M. Yoon, élu de justesse en 2022 et qui n’a jamais disposé de la majorité au Parlement, avait pointé du doigt une « dictature législative » et accusé les élus de l’opposition de bloquer « tous les budgets essentiels aux fonctions premières de la nation ».

Après l’annonce de M. Yoon, des troupes ont été déployées et des hélicoptères de l’armée ont atterri sur le toit du parlement, mais les députés ont pu se réunir en catastrophe pour adopter une résolution exigeant l’abrogation de la mesure, ce à quoi M. Yoon a fini par se résoudre après plusieurs heures. Des centaines de manifestants s’étaient entretemps rassemblés devant le Parlement pour exiger le retrait du texte et la démission du président.

Des législateurs et des membres du Parti démocratique (PD) manifestent contre le président du pays à l’Assemblée nationale le 04 décembre 2024 à Séoul, en Corée du Sud. (Chung Sung-Jun/Getty Images)

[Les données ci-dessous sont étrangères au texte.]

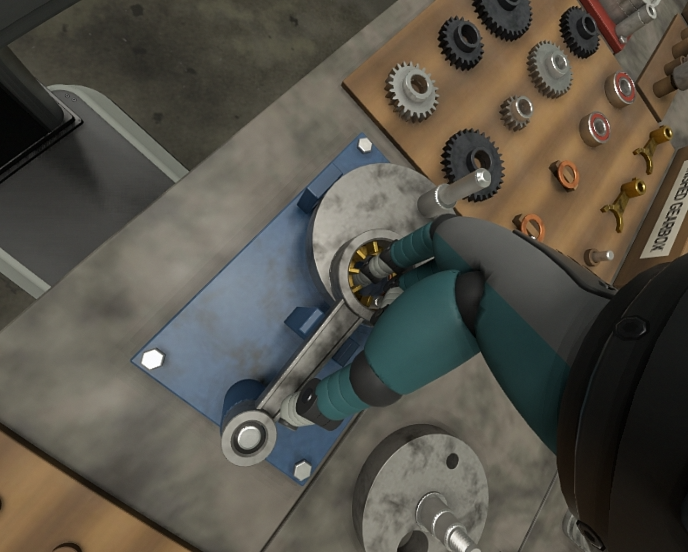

L’imposition de la loi martiale, une première depuis plus de 40 ans en Corée du Sud, impliquait la suspension de la vie politique, la fermeture du parlement et la mise sous contrôle des médias.

Une mesure « illégale »

Cette annonce a généré inquiétude et désapprobation dans le monde, notamment de la part des États-Unis, principal allié de Séoul face à la Corée du Nord.

Le chef de l’opposition Lee Jae-myung, qui avait perdu de justesse la présidentielle contre M. Yoon, avait qualifié d’« illégale » la mesure imposée par celui-ci. « Nous allons porter plainte pour rébellion » contre le président, ses ministres de la Défense et de l’Intérieur et des « personnalités-clés de l’armée et de la police, telles que le commandant de la loi martiale (un général de l’armée, ndlr) et le chef de la police », a annoncé le Parti démocrate mercredi.

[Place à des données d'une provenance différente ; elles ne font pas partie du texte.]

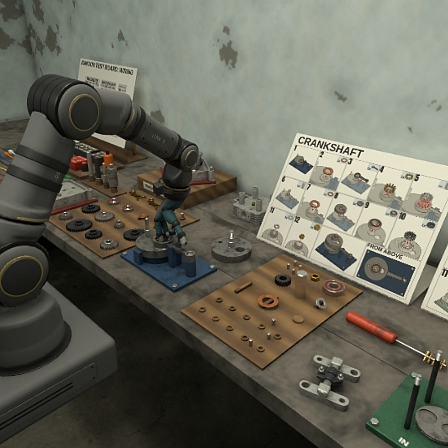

Une porte endommagée par des soldats sud-coréens est visible à l’Assemblée nationale à Séoul le 4 décembre 2024. (JUNG YEON-JE/AFP via Getty Images)

Même la formation de M. Yoon, le Parti du Pouvoir au Peuple, s’est démarquée de l’initiative du président. « Le président doit expliquer cette situation tragique tout de suite et en détail », a déclaré à la télévision le chef de sa formation, Han Dong-hoon, soulignant que « tous les responsables devront rendre des comptes ». Le chef de cabinet du président et plusieurs conseillers ont dans la matinée « présenté leur démission collective », selon l’agence de presse Yonhap.

Appel à une « grève générale illimitée » 

La Confédération coréenne des syndicats, plus importante intersyndicale du pays avec ses quelque 1,2 million de membres, a appelé à une « grève générale illimitée » jusqu’à la démission de M. Yoon, estimant qu’il avait « signé sa propre fin au pouvoir ». En milieu d’après-midi mercredi, le dirigeant n’était toujours pas réapparu en public.

Au total, plus de 280 militaires ont fait irruption dans le Parlement, selon Yonhap. Un total de 190 députés sur 300 ont quand même réussi à se réunir dans l’hémicycle, où des soldats des forces spéciales tentaient de pénétrer, et à voter à l’unanimité une motion réclamant la levée de la loi martiale. Devant le bâtiment, mis sous scellés dans la nuit, des manifestants ont clamé : « Arrêtez Yoon Suk Yeol ! », ont constaté des journalistes de l’AFP.

Des législateurs et des membres du Parti démocrate tiennent des pancartes sur lesquelles on peut lire « Yoon Suk Yeol devrait démissionner » lors d’un rassemblement à l’Assemblée nationale à Séoul, le 4 décembre 2024, (JUNG YEON-JE/AFP via Getty Images)

« Pourquoi est-ce qu’on a dû venir ici après avoir travaillé toute la journée, en pleine semaine ? », a crié un manifestant. « C’est à cause de cette loi martiale insensée décrétée par Yoon, qui est devenu fou », s’est écrié un autre protestataire, acclamé par des centaines de personnes.

Mercredi à l’aube, M. Yoon s’est finalement résolu à annoncer à la télévision la levée de la loi martiale et le retrait des troupes déployées dans la capitale, suscitant des cris de joie des manifestants.

La loi martiale avait été activée pour la dernière fois en 1980, quand des centaines de milliers de personnes avaient battu le pavé pour protester contre un coup d’État militaire. Ces manifestations avaient été réprimées dans le sang. Minée par les événements de la nuit, la Bourse de Séoul a terminé mercredi en baisse de 1,4%.